Je suis cadeauphobe. Cela signifie que je n’aime pas recevoir de cadeaux et que, par conséquent, je n’aime pas non plus en offrir. L’offre est une demande. Je n’aime pas demander, ni la commande qu’on m’adresse dans une demande.

Le contrat social passe par là ? Justement. Tout cadeau est un potlatch plus ou moins apparent, un signe de réciprocité, de continuité dans le temps, de célébration d’une paix artificielle (il peut aussi dissimuler une déclaration de guerre). Un cadeau, je l’ai toujours ressenti comme une atteinte à ma liberté, ou comme une hypocrisie nécessaire. On impose un objet pour surimposer une pensée. Pieux mensonge.

Pas de cadeaux.

Enfin, en principe. Bien entendu : il faut. Voici donc quelques conseils, tirés de l’expérience, pour le cadeauphobe coincé.
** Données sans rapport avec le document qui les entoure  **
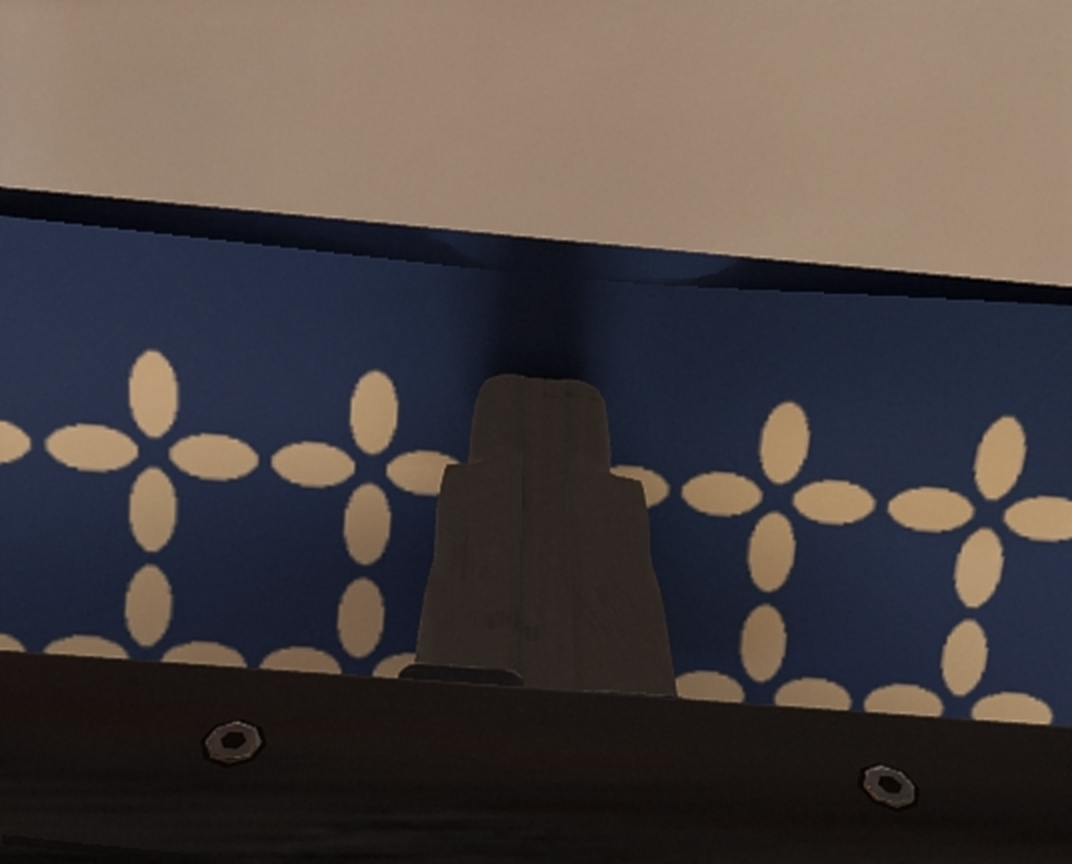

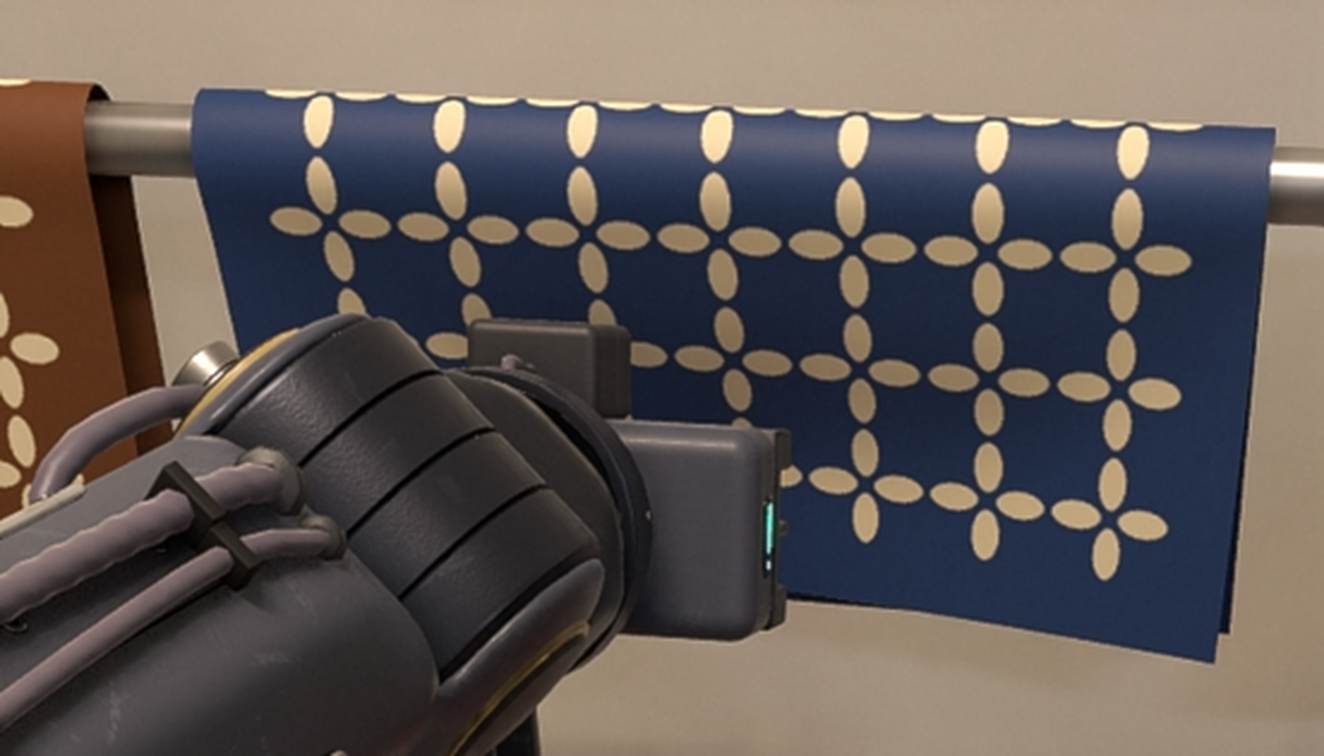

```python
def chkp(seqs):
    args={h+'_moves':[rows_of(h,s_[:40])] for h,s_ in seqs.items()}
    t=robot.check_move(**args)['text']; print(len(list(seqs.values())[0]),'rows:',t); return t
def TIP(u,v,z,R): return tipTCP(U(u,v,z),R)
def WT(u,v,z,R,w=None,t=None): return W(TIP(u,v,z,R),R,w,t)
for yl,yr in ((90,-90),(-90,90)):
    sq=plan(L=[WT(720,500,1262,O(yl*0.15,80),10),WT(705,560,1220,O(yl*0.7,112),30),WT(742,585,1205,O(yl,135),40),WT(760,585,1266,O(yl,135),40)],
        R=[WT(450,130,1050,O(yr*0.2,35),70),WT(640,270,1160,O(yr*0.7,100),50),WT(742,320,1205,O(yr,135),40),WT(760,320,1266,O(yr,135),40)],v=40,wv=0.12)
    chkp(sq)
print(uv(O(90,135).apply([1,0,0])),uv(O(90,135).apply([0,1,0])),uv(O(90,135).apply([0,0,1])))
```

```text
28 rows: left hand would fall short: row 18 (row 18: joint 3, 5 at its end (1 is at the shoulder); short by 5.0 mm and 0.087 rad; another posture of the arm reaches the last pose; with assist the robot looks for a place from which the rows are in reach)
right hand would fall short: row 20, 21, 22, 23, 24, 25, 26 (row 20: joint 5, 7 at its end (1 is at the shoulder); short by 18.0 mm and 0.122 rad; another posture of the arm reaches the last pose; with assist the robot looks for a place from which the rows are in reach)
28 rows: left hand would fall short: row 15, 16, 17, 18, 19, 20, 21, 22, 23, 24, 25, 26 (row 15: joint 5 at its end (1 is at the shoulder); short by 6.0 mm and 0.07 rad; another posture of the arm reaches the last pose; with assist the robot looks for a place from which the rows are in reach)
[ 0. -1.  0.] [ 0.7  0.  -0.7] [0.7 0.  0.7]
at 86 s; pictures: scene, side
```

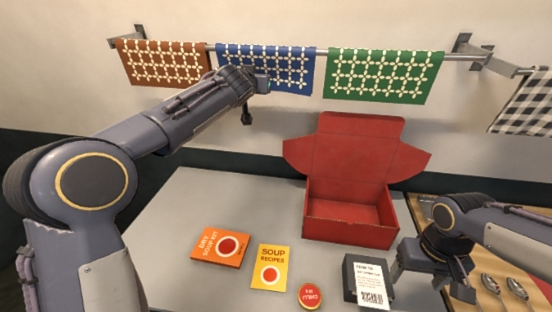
D’abord, ne jamais remercier directement pour un cadeau, de façon à désorienter l’échange obligatoire. Le truc des autres est toujours de vous attirer dans des relations stables, autrement dit dans une vieillesse prématurée. C’est l’atmosphère enfantine, les parents sont là, les grands-parents, les tantes, les oncles, les cousins, les neveux, les nièces. Dans chaque cadeau, une promesse de grande famille universelle est inscrite. C’est son prix (le prix de la dissimulation du prix). Si vous avez une famille en activité, recevez votre cadeau de manière imperturbable ; faites les vôtres, la question est réglée.


Reims, Noël 2007. Photo A.G.

Je fais une exception pour l’enfant proprement dit : par définition, l’enfant doit être couvert de cadeaux. C’est le langage-chantage qu’il comprend le mieux, et d’ailleurs son ravissement est beau à voir.
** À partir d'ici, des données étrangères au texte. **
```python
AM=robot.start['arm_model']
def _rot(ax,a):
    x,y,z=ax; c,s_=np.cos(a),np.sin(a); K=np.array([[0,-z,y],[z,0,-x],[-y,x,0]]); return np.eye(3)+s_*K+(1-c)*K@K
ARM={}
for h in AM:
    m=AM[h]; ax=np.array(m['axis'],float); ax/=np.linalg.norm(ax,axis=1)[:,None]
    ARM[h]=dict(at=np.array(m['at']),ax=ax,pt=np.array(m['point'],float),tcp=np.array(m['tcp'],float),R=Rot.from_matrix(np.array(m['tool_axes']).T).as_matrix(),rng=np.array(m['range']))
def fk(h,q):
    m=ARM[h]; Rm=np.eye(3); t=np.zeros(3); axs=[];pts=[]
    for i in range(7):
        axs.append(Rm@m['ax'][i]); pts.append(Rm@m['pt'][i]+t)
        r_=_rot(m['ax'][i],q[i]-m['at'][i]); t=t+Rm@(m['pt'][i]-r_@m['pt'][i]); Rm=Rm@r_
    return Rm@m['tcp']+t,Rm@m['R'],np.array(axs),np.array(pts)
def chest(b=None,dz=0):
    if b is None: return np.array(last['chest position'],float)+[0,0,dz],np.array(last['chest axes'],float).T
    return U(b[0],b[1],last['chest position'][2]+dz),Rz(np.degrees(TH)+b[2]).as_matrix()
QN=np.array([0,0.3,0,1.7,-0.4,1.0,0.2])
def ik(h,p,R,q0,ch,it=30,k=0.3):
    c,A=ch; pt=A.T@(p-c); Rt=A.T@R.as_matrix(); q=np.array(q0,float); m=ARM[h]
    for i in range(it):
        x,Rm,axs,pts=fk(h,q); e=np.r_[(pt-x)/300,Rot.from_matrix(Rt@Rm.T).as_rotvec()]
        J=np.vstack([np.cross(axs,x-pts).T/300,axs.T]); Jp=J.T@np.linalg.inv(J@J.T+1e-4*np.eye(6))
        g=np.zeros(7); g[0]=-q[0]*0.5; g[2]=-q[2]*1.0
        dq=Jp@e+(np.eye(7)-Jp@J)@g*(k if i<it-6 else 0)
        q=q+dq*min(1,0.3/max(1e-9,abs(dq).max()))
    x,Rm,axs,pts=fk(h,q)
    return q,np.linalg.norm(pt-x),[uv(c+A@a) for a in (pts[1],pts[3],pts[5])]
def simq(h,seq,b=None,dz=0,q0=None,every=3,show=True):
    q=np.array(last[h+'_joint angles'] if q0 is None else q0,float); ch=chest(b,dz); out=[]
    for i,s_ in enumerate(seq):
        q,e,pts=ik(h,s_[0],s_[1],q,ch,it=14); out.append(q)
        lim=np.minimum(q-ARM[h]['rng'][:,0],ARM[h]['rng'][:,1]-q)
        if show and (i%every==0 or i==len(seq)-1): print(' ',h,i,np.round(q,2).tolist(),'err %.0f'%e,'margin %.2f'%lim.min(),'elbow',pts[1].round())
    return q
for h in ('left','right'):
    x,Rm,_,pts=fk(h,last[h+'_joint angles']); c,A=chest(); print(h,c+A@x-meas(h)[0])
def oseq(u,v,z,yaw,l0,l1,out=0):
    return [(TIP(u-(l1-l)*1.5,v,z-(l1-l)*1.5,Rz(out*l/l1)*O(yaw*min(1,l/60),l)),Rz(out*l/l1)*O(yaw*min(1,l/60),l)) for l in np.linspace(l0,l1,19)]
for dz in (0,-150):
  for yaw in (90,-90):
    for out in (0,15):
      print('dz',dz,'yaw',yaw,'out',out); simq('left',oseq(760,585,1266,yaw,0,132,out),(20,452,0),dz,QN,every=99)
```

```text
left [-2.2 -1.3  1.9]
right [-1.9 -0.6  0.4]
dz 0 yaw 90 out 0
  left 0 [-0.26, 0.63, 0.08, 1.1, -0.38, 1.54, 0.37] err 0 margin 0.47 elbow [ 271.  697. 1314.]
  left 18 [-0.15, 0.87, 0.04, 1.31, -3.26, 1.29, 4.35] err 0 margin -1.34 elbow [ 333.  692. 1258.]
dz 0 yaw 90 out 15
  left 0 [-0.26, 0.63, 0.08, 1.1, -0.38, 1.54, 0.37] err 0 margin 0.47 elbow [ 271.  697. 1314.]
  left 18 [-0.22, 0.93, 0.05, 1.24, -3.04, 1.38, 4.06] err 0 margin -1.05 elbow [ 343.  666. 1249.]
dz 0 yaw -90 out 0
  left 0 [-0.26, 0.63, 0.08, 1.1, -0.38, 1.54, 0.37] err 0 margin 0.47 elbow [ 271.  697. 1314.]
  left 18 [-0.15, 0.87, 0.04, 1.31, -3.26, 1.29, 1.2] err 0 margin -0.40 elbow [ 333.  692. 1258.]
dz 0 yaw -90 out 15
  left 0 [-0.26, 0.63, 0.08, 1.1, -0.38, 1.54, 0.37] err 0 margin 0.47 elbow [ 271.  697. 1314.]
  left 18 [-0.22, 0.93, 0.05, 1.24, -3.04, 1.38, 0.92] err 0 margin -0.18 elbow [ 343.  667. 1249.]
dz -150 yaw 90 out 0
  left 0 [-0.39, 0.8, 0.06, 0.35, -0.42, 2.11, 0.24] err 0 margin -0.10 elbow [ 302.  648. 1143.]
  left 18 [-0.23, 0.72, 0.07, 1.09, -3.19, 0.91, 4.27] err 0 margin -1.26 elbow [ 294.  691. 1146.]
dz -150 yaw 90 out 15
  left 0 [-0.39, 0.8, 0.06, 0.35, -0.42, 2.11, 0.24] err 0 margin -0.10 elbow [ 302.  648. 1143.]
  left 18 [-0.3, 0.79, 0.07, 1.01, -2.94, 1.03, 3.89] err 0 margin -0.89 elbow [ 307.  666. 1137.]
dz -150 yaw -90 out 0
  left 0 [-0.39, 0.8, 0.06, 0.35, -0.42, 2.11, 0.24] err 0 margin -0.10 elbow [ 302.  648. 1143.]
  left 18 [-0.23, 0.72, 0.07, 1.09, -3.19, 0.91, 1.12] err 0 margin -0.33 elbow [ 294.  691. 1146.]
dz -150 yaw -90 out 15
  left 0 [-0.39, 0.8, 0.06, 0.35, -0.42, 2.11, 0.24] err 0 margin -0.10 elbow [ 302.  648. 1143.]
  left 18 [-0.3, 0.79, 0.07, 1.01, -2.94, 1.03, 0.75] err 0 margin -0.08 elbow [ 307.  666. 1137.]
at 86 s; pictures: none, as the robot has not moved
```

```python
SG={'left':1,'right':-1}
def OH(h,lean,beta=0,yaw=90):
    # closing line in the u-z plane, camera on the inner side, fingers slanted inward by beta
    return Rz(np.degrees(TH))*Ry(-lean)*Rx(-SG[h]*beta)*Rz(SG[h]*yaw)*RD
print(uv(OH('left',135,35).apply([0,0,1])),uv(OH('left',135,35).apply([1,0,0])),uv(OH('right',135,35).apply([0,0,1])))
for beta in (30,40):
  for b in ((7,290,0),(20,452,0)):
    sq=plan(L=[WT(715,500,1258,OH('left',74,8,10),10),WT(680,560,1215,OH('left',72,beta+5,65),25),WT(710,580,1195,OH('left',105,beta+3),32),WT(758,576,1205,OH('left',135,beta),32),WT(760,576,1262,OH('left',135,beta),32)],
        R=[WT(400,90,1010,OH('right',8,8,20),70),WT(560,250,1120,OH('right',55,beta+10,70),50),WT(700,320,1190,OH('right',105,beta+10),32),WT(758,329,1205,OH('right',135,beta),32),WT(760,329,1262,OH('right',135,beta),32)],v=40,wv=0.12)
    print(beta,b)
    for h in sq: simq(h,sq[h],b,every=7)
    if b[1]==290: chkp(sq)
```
On fera donc des cadeaux à l’enfant, mais jamais par surprise : on essaiera de lui faire comprendre la notion en dehors des anniversaires, des jours de fête, etc. Noël, le jour de l’An sont inévitables, soit. Mais emmener tout à coup, pour rien, l’enfant avec soi acheter un cadeau, c’est joindre l’utile à l’agréable, le didactisme au plaisir de voir s’épanouir à vif le plaisir.

Pour s’éviter ensuite une trop grosse perte de temps, je conseille le stockage préalable. En une seule fois, acheter plein de choses. Avoir un endroit inaccessible où on enferme tout ça. Si l’on est en retard, pressé, ou qu’on a oublié, la réserve est là. Disques, sacs, parfums : il me semble que ce sont les trois articles de base. Les disques vont aux hommes ou aux femmes indifféremment (c’est un homme qui parle) ; les sacs aux amies très proches (merci, docteur Freud) ; les parfums sont à distribuer comme des bonbons.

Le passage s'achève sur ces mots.